Colorado
How Armstrong v. State of Louisiana applies in Colorado: state-specific rules, key cases, and bar exam notes for Torts.
Colorado law follows a similar principle of government liability as articulated in Armstrong v. State of Louisiana. State entities can be held liable for tortious conduct committed by their employees, provided that the conduct falls within the scope of employment.
In Colorado, the Colorado Governmental Immunity Act (CGIA) governs the liability of public entities, allowing for claims against the state under specific circumstances, including negligence by public employees.
The court held that state employees could be held liable for negligence resulting in injury to an individual if the act was performed within the scope of employment.
The court ruled that the Colorado Governmental Immunity Act only protects public entities when sovereign immunity applies, allowing negligence claims under specified exceptions.
This case clarified the boundaries of liability regarding public entities, emphasizing that the state can be held liable for actions that create a danger to the public when employees act negligently.

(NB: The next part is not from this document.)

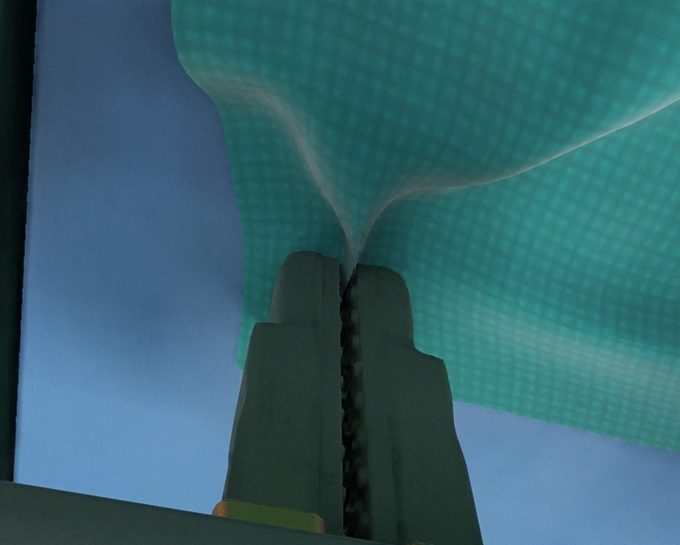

Colorado's approach mirrors some federal principles regarding governmental immunity, especially under the Federal Tort Claims Act. However, Colorado has stricter limitations on the scope and nature of liability for state entities versus federal entities.
Candidates should understand the principles of governmental liability as articulated in both Armstrong and the Colorado Governmental Immunity Act, as these concepts frequently appear on the Colorado bar exam.